Most anticipate inheriting cash and real estate, with some citing investments and business assets. Notably, 61% have already spoken with their parents or seen legal documents about an expected inheritance.
Yet the optimism is tempered by strain; 53% expect to shoulder financial responsibilities for ageing parents, while 60% already feel anxious about the burden.

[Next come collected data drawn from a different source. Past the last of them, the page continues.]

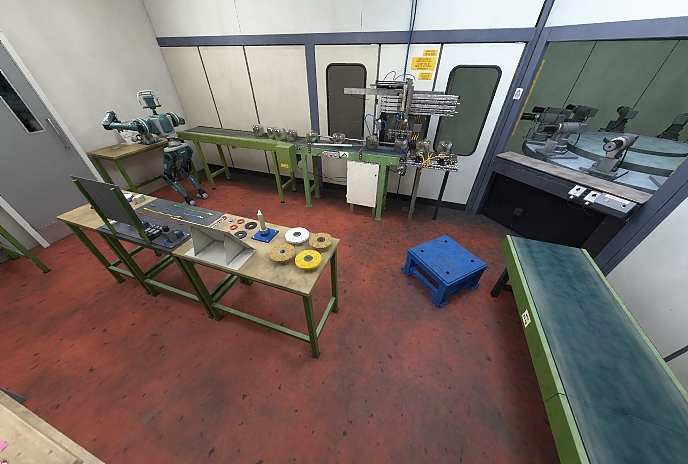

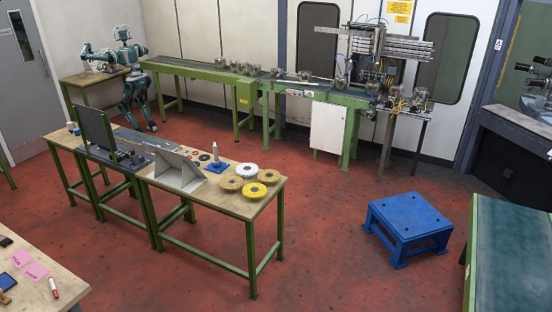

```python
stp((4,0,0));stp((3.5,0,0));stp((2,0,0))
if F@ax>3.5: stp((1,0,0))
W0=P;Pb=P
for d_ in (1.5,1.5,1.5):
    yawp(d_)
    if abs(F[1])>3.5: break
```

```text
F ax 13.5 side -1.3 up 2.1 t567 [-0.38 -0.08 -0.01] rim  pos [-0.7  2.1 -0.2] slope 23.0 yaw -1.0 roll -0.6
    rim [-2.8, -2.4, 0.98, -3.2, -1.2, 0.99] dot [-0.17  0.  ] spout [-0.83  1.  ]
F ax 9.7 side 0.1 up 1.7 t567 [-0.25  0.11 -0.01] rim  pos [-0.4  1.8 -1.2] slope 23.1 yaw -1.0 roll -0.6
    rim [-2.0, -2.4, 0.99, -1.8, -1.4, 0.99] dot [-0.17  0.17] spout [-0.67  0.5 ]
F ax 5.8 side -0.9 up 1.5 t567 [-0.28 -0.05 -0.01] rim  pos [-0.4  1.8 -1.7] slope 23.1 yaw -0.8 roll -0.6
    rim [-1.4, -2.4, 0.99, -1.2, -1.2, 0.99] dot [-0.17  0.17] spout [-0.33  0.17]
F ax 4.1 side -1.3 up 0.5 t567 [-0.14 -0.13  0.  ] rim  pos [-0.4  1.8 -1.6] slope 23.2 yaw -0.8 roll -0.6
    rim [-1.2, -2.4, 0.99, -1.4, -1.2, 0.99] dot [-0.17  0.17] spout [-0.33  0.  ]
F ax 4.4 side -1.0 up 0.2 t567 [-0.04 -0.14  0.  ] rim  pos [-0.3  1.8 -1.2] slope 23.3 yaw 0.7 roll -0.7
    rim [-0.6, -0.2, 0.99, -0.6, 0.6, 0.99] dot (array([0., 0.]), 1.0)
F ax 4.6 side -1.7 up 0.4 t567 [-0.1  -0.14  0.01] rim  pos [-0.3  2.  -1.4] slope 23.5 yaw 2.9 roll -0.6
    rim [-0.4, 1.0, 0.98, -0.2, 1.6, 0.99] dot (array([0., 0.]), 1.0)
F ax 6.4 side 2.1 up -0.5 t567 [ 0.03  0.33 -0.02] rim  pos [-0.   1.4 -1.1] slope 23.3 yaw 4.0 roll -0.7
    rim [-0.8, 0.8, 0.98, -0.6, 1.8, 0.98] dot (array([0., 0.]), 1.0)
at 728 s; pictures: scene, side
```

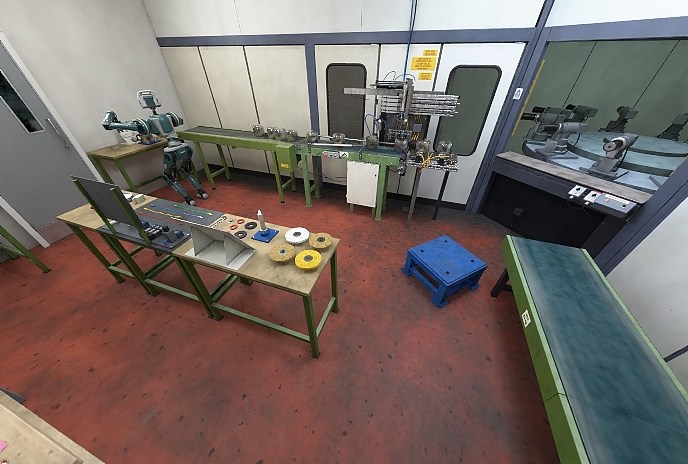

For some, the expectation of inheritance shapes present behaviour, from taking on more debt to feeling less urgency to save.
For more insights on the redistribution of wealth and cross-generational mindsets on spending, read our The Great Wealth Transfer macrotrend report.
Strategic opportunity
In anticipation of The Great Wealth transfer, develop products and services that help younger consumers balance optimism and anxiety around inheritance by developing financial tools, wellbeing support and guidance for cross-generational planning.